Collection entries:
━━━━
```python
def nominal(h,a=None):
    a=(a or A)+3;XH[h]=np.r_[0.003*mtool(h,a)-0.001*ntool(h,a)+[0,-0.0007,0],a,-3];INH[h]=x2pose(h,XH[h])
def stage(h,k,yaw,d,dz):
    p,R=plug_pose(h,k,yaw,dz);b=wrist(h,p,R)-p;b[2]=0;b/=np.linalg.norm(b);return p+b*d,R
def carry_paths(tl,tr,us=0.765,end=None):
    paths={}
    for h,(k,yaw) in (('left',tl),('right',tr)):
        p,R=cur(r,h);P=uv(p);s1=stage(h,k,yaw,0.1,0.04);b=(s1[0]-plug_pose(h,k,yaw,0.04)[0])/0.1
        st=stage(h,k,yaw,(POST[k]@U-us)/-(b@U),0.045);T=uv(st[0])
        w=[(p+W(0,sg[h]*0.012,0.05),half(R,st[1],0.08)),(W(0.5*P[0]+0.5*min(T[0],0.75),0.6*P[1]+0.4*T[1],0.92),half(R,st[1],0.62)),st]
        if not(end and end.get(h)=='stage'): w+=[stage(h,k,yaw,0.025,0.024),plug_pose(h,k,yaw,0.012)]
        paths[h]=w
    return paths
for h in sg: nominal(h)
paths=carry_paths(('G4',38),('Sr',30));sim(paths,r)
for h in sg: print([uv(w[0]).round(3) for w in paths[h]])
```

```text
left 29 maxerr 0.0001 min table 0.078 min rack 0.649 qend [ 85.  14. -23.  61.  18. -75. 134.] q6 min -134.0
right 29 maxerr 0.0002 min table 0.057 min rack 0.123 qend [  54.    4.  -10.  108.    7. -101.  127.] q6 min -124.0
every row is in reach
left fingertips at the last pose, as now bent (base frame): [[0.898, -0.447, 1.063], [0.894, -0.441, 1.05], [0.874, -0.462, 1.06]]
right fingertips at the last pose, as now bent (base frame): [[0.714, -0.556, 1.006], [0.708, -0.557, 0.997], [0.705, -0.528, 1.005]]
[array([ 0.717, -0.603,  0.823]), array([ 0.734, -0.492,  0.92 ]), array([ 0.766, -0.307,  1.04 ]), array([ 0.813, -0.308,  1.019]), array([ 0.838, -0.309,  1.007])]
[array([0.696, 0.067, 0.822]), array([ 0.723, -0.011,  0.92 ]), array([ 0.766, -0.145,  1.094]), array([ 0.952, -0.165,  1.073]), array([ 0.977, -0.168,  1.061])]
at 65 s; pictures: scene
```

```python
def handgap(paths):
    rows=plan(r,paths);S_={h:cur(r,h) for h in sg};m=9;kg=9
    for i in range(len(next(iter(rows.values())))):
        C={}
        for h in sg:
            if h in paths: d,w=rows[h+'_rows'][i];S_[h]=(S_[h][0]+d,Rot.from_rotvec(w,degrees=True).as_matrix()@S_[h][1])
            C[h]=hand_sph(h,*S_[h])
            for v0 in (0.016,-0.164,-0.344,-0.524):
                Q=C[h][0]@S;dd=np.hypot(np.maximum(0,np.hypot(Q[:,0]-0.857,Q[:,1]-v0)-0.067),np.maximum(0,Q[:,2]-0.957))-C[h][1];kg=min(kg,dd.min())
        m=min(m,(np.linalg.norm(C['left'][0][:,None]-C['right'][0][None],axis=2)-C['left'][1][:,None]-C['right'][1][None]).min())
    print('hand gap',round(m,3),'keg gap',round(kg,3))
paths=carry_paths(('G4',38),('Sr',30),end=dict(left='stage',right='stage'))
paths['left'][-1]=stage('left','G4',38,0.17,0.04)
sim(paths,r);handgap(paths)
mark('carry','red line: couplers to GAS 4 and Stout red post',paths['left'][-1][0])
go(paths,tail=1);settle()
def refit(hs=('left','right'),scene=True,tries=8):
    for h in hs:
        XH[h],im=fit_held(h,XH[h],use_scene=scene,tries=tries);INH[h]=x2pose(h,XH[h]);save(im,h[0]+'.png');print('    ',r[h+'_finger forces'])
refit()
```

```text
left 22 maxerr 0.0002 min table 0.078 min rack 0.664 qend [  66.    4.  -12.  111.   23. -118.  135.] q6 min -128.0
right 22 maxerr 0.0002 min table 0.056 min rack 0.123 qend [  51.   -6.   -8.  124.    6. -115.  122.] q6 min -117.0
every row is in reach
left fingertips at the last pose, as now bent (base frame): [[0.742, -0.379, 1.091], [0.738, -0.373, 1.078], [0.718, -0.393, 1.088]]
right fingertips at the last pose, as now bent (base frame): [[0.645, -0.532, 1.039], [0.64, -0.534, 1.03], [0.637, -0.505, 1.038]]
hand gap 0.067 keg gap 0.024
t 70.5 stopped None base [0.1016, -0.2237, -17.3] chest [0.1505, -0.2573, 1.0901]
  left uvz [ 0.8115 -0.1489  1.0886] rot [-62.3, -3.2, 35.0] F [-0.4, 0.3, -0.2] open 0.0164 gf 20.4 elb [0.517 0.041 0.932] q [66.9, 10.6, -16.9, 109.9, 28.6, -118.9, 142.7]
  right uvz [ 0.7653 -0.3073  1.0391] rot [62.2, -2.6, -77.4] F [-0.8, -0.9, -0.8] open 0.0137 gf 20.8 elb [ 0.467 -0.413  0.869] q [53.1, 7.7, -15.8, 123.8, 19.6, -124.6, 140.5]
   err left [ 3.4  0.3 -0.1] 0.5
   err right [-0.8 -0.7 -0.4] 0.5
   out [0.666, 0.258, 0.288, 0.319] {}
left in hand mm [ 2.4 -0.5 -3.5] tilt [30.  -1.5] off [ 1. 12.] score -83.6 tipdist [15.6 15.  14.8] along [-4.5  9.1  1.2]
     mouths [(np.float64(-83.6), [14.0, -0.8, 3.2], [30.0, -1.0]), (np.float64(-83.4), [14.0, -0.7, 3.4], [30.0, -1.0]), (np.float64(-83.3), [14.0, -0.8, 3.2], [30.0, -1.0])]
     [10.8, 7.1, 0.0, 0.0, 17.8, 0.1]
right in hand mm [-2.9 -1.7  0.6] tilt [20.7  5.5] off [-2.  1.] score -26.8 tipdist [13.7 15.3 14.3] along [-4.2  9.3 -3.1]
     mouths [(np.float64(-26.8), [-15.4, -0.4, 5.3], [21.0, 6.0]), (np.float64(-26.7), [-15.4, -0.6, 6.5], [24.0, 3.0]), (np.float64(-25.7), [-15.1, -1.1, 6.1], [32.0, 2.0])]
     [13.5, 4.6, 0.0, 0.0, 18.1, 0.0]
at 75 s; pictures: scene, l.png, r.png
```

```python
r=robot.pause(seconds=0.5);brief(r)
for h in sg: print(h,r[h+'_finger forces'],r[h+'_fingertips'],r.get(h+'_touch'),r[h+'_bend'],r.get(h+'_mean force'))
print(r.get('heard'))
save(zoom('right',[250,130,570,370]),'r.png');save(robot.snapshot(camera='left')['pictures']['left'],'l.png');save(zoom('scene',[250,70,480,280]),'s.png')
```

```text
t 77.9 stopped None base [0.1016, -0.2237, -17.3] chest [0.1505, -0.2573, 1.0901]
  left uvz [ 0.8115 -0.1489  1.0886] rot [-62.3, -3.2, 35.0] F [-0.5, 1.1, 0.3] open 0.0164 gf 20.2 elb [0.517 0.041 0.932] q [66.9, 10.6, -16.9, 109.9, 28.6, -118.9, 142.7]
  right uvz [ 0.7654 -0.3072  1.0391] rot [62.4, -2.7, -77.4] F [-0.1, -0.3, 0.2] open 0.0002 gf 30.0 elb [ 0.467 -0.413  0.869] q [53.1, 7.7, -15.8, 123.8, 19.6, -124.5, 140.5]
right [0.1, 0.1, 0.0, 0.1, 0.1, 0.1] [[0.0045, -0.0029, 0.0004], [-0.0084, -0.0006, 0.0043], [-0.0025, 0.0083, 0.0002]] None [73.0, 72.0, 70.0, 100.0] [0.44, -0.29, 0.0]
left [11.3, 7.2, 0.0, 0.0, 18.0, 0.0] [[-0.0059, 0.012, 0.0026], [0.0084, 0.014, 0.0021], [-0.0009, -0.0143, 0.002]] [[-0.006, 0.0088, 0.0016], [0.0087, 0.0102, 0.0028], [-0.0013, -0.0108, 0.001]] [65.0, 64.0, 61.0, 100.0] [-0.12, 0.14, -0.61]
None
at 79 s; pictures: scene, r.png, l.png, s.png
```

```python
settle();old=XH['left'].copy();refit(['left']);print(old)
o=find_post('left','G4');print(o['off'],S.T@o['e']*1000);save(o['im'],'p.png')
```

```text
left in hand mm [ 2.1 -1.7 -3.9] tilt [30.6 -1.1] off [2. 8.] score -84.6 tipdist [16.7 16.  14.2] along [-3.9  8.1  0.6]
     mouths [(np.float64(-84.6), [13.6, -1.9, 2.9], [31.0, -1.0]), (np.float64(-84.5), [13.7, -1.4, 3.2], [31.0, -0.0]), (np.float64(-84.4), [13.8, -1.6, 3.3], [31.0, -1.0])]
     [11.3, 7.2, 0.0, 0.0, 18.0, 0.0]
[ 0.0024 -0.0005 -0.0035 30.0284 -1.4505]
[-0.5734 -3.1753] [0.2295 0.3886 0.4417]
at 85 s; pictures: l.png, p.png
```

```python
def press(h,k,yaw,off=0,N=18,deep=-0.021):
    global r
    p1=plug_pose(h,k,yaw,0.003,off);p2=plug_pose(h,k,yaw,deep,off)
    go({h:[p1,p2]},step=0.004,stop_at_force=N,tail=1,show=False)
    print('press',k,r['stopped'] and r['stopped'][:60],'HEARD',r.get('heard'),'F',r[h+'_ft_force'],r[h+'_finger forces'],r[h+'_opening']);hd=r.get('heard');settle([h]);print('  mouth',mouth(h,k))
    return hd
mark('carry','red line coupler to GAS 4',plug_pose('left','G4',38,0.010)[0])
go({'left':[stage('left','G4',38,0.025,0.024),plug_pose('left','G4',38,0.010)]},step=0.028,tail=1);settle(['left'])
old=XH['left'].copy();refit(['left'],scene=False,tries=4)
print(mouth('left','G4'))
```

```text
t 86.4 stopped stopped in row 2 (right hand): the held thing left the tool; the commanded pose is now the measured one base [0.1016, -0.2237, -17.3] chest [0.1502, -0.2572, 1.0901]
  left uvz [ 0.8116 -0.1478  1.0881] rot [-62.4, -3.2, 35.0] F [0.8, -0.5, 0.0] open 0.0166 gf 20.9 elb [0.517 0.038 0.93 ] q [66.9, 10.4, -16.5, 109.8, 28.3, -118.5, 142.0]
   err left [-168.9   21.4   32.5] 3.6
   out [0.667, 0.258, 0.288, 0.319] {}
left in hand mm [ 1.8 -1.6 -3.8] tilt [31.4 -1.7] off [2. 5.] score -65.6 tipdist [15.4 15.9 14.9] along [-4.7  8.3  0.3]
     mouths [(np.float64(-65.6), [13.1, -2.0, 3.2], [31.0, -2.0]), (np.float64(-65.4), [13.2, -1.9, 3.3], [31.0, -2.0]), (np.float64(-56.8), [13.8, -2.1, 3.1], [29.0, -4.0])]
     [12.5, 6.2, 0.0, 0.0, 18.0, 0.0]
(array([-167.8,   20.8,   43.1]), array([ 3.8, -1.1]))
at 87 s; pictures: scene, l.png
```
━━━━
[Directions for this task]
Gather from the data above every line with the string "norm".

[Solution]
    p,R=plug_pose(h,k,yaw,dz);b=wrist(h,p,R)-p;b[2]=0;b/=np.linalg.norm(b);return p+b*d,R
        m=min(m,(np.linalg.norm(C['left'][0][:,None]-C['right'][0][None],axis=2)-C['left'][1][:,None]-C['right'][1][None]).min())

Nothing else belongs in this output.